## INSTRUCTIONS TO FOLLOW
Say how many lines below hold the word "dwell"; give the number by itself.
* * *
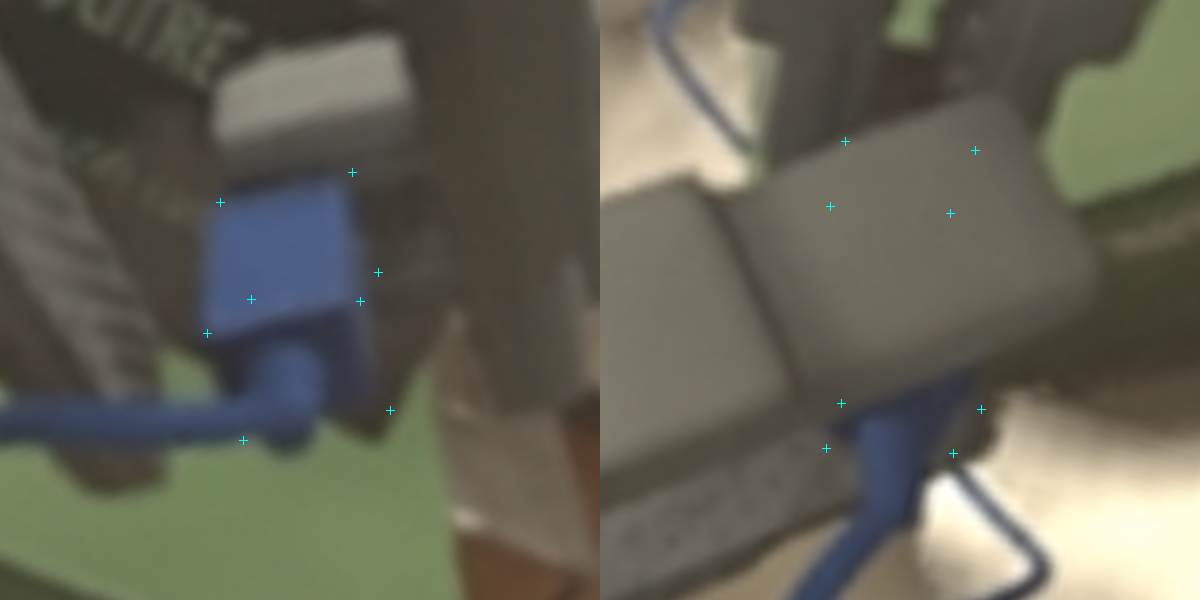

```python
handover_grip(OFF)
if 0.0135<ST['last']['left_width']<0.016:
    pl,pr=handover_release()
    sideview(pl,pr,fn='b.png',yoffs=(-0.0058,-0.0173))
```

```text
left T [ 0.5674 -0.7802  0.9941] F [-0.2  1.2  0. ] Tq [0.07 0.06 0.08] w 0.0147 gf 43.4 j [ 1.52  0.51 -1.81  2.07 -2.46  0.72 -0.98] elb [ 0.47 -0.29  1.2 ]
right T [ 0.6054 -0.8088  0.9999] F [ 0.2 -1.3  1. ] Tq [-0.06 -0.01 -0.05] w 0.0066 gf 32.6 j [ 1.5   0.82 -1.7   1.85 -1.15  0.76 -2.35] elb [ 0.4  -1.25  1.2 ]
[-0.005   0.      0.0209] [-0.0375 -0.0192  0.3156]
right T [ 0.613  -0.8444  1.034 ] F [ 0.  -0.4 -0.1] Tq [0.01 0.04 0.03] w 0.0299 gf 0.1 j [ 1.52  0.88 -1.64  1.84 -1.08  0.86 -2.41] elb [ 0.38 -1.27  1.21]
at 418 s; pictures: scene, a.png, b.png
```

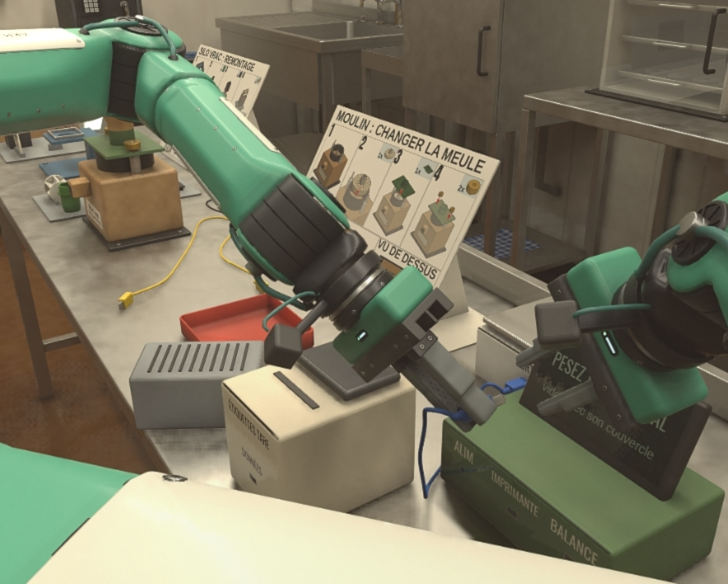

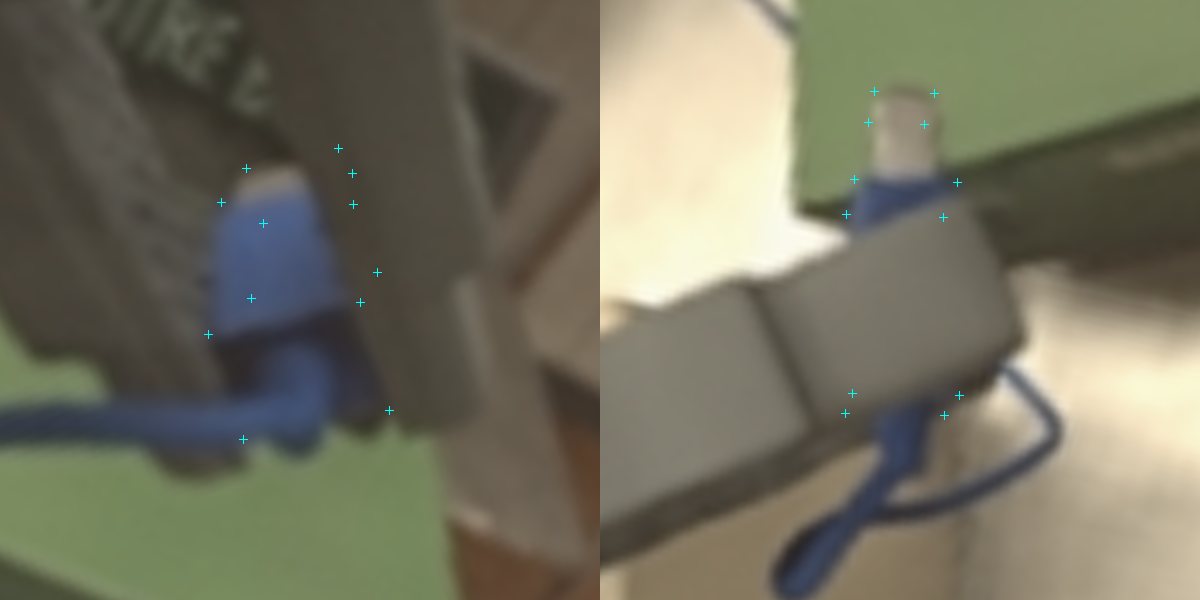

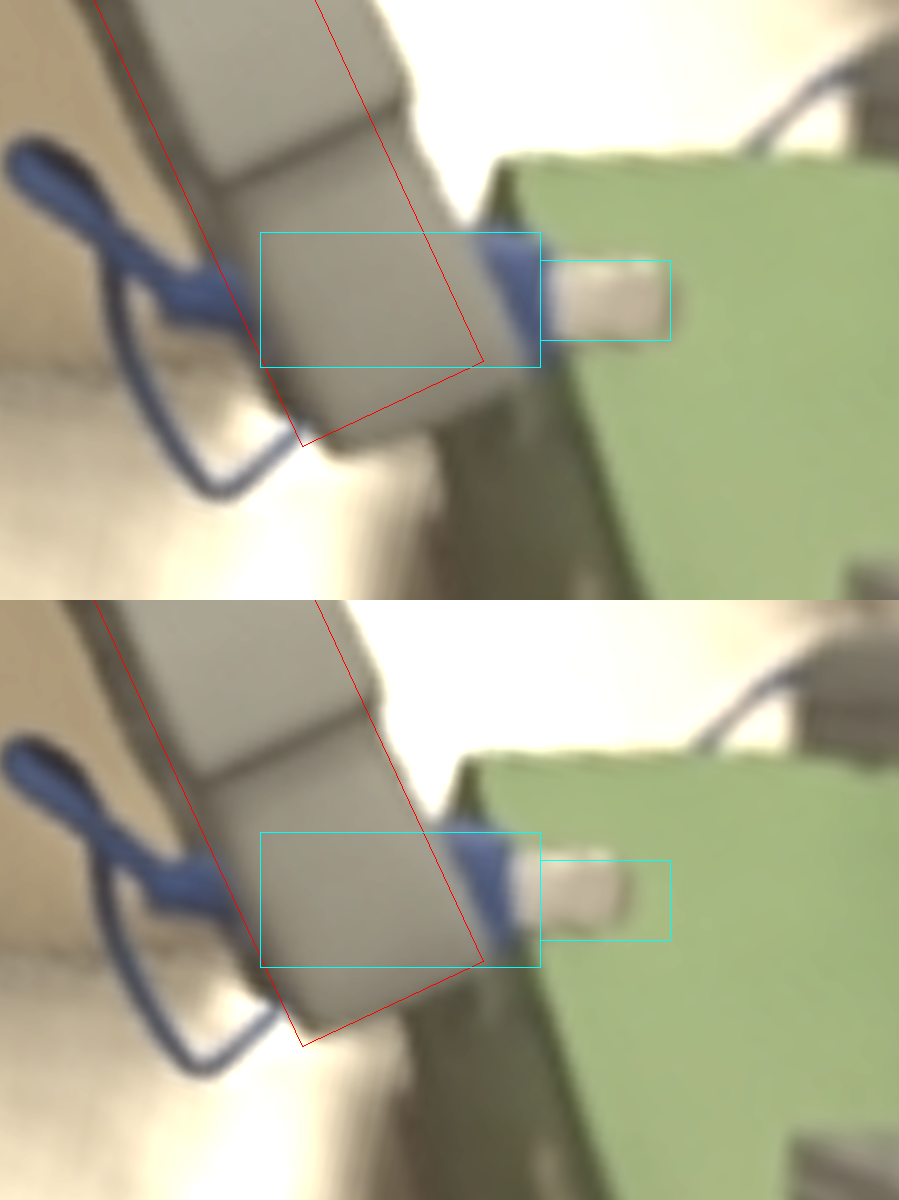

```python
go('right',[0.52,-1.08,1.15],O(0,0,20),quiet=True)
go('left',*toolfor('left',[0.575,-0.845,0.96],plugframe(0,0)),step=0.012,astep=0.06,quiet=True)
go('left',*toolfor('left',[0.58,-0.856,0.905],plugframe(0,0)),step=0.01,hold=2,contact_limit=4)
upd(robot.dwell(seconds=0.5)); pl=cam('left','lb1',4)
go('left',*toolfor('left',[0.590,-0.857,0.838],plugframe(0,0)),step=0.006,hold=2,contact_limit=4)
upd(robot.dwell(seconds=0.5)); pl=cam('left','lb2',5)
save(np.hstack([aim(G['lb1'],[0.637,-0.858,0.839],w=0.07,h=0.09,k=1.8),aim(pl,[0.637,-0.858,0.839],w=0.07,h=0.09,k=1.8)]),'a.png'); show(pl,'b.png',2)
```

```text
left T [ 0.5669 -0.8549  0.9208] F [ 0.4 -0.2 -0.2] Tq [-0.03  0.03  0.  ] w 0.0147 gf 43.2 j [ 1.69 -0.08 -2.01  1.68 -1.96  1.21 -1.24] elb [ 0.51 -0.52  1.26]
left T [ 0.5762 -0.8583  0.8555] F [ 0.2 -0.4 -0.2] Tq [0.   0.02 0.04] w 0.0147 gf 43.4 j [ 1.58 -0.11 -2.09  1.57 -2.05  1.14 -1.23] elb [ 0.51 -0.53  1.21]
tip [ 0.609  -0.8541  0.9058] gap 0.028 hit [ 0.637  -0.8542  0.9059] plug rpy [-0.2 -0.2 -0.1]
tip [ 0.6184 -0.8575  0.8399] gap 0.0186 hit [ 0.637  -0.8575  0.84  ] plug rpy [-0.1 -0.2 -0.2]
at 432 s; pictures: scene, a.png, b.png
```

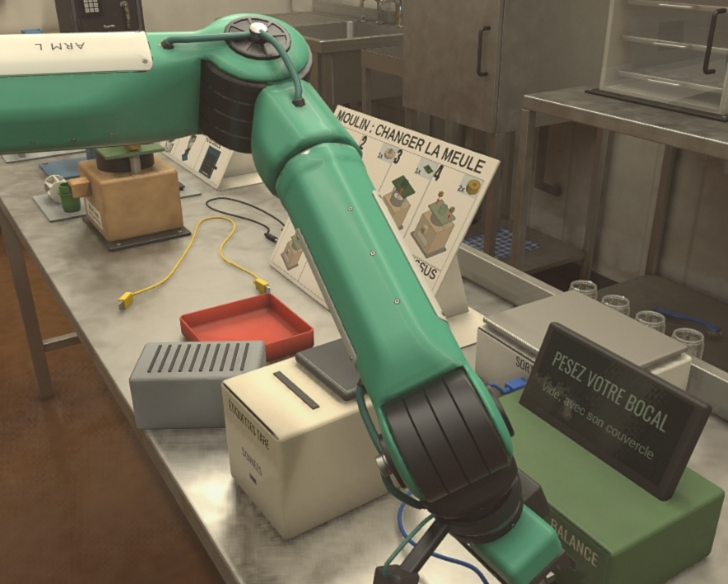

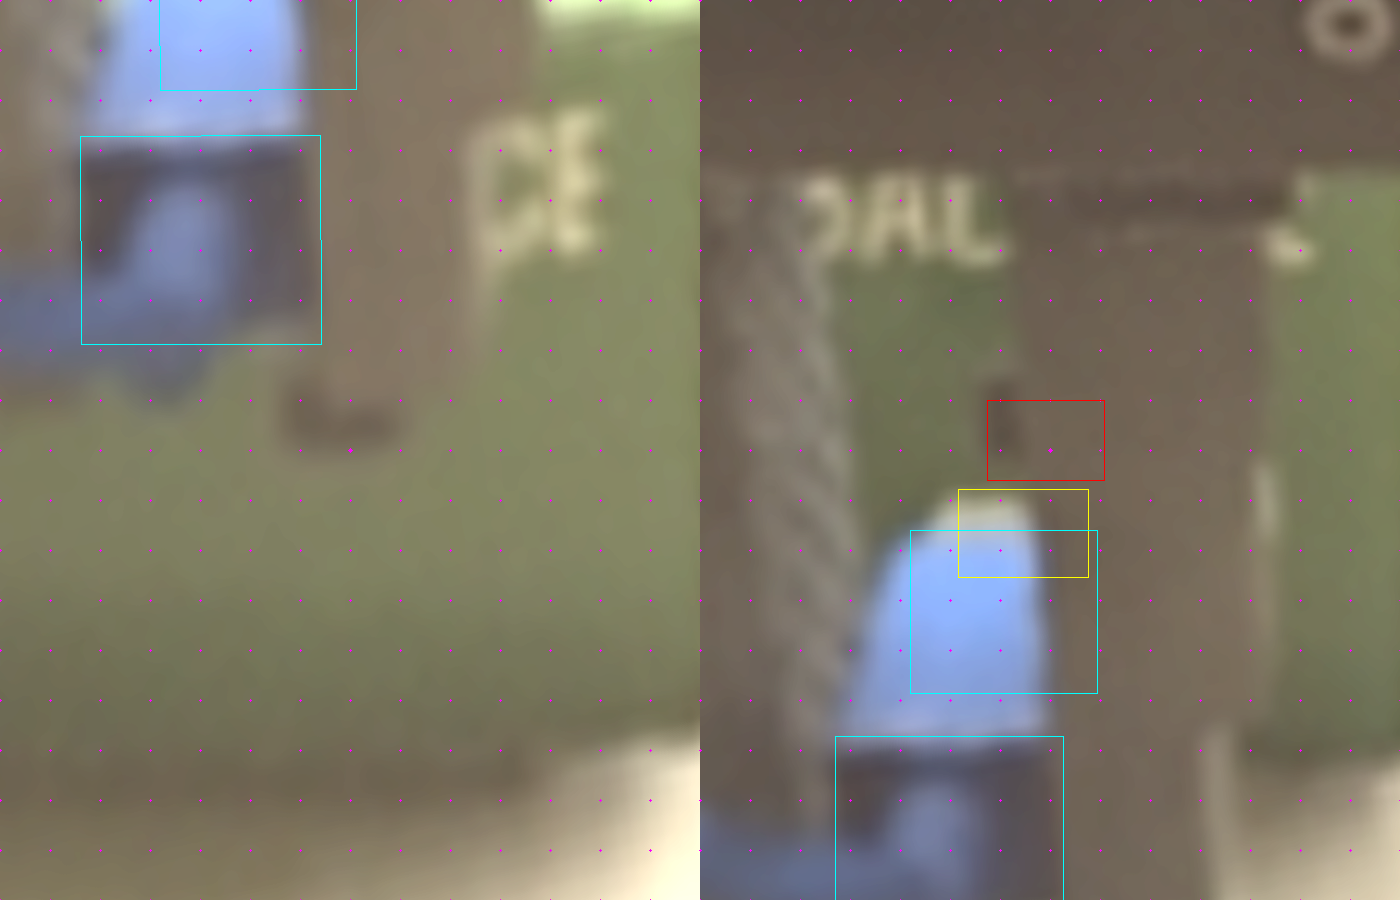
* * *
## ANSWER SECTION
2